Navidades perfectas (2002)

Título Originaclass="underline" Unexpected angel (2000)

Serie: 1º Navidades perfectas

Capítulo 1

Era exactamente igual que el año anterior. La valla blanca, la casita con el tejado puntiagudo, los pajes con gorros de fieltro y cascabeles en los tobillos… y el árbol de Navidad lleno de luces.

El corazón de Eric Marrin dio un vuelco y tuvo que apretar las manoplas para que no le temblasen las manos.

Nervioso, miró por encima de un niño gordito para ver al hombre de la barba blanca; el hombre que la mitad de los niños de Schuyler Falls, en Nueva York, habían ido a ver aquella tarde.

– Santa Claus -murmuró, con voz llena de emoción.

Mientras esperaba en la cola para sentarse en las rodillas de Santa Claus, se preguntó si su nombre estaría en la lista de los niños buenos o en la de los que recibirían carbón.

Entonces repasó su comportamiento durante los últimos doce meses…
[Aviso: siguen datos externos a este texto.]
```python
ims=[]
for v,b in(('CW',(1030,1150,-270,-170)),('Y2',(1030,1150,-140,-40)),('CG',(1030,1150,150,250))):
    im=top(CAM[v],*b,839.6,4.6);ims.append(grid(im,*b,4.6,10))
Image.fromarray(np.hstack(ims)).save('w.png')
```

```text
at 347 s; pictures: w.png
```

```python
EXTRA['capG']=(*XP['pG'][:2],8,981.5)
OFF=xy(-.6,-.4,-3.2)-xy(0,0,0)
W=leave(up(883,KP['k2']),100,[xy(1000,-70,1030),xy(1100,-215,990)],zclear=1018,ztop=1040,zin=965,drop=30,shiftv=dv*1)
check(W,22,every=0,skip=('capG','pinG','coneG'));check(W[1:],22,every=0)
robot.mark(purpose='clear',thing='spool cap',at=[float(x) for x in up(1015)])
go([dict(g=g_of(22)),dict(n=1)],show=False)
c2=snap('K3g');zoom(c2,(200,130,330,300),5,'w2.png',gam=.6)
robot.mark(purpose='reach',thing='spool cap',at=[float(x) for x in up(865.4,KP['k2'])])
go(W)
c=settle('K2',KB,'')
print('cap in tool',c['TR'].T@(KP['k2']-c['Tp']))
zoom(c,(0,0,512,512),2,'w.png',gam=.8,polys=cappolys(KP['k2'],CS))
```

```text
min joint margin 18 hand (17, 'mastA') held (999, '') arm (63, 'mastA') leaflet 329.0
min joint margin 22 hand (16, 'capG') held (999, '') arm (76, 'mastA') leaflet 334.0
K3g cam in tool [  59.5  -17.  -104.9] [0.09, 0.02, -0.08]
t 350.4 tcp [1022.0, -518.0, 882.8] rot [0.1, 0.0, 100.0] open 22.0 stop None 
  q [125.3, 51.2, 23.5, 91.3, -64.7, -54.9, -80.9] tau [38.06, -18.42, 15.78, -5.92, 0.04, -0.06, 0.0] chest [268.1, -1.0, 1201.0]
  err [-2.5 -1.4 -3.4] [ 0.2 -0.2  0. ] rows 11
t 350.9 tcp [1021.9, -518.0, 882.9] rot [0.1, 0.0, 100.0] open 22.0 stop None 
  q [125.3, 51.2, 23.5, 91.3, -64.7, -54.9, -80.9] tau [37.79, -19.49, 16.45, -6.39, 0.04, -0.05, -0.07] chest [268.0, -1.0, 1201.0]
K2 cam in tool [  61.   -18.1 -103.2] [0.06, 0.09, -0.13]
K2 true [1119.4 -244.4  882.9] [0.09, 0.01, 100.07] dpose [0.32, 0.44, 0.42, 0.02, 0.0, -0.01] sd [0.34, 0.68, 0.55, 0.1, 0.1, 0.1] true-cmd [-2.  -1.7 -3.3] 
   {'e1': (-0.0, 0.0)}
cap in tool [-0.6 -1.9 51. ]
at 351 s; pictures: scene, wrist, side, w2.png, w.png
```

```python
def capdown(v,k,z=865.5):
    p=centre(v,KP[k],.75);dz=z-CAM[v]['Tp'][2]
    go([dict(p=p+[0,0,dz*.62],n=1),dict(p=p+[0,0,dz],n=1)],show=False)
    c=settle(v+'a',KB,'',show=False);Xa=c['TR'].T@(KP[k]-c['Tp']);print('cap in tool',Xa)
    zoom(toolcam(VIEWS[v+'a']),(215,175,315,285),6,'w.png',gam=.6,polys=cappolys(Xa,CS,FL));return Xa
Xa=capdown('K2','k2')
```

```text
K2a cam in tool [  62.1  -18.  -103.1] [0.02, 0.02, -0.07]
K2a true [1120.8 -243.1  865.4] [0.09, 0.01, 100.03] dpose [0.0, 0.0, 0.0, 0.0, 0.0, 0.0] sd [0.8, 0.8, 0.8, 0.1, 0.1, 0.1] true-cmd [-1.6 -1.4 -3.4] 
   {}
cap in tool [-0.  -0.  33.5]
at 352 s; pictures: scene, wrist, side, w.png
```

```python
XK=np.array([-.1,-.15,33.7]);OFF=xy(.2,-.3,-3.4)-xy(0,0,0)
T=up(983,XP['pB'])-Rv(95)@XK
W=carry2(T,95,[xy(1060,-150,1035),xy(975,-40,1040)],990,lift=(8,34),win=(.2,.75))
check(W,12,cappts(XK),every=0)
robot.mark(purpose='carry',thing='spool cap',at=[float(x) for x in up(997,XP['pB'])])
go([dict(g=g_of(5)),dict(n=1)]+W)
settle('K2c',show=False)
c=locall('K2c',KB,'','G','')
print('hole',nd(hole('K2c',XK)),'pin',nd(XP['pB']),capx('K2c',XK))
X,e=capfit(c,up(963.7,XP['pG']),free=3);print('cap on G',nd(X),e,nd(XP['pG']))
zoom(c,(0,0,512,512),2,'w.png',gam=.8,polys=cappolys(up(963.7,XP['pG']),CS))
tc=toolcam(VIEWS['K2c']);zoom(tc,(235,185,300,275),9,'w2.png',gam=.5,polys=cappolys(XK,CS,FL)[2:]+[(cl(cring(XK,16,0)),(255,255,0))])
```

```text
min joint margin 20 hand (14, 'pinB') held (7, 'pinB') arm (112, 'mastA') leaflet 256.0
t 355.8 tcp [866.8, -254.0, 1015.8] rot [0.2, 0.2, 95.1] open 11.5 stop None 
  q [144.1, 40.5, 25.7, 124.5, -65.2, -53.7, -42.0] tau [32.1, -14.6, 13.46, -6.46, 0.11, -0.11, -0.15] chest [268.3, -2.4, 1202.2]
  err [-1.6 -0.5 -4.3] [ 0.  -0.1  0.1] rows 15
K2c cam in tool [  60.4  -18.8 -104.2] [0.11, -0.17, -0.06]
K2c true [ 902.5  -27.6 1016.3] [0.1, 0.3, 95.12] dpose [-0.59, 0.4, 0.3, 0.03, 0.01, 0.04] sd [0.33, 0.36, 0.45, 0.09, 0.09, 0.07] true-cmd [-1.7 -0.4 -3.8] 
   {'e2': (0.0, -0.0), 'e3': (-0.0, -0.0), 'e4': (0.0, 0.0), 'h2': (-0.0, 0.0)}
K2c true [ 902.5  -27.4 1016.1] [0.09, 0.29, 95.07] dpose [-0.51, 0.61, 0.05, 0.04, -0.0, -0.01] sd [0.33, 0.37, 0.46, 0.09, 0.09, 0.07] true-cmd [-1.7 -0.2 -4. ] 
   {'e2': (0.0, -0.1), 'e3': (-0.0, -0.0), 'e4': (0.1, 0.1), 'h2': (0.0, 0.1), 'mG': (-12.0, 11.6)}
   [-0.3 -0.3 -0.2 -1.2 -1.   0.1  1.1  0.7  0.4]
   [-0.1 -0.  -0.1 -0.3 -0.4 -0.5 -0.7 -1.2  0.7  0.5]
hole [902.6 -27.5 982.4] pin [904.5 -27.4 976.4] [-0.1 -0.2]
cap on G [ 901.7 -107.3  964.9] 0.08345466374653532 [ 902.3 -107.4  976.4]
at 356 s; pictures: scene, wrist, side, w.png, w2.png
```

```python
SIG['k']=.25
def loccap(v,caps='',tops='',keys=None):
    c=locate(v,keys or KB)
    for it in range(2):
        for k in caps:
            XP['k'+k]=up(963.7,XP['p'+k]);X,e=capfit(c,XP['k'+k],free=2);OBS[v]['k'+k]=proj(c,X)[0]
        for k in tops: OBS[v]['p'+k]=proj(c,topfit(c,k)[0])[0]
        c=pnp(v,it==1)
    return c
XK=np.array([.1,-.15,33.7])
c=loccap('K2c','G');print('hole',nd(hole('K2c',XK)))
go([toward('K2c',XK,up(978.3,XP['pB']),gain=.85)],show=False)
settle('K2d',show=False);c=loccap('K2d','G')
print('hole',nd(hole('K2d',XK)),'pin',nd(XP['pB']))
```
En general, se había portado bien. Bueno, además de meter una culebra de agua en el fregadero y poner sus zapatillas llenas de barro en la lavadora junto con las mejores camisas de su padre… Y también lo pillaron con sus mejores amigos, Kenny y Raymond, colocando peniques en las vías del tren para que los aplastasen las ruedas.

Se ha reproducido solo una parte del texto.